It's a solid enough design, a bit like the Enterprise had a baby with a shuttlecraft, and then that thing sired this with a Diener spaceship. Very short and wide, and the color scheme, while not as bright in natural light, is simple but effective. I'm not the spaceship nut I once was, but it's all right.
Now we're talking! Squeeze the thrusters closed and the saucer section splits open into a large mouth of some sort as the eyes rise out to the top. It's a pleasingly odd design, thick rounded "teeth" that read more like outgrowths of a clamlike shell, blotchy green interior, and a branching tongue. Said tongue happily catches on one of the spikes if you do it just right, allowing for display in an open state without the aid of rubber bands.

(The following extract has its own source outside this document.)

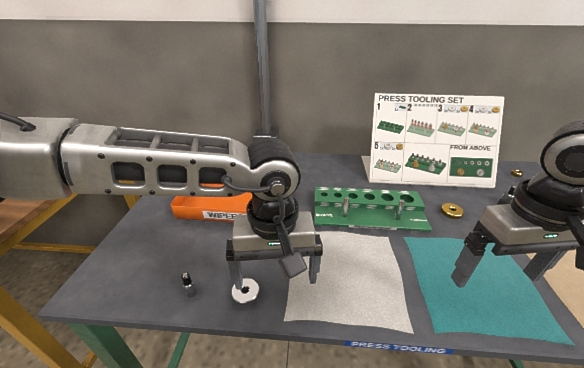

Clammy here wasn't my first choice, even among the spaceships, but looking at the file card again, this thing is kind of terrifying. "impervious to attack", it spends its time in orbit, locking weapons on "anything that catches its sleepless, roving eyes". Well, that's creepy.
Given the timeframe, I'm hesitant to say spaceships happened because X-Files; not that Fox wasn't on fire at the time, but the turnaround period on toys means they'd have to have made a lucky guess. Either way, it wasn't the shot in the arm the line needed, and for proof, I point to the price tag.
As a brief aside, nobody did clearance quite like Kay Bee. Nothing ever got shuffled off to Market Six, it just sat around getting cheaper and cheaper. Tales abound of figures and accessory packs from years prior, sometimes at a dollar or less.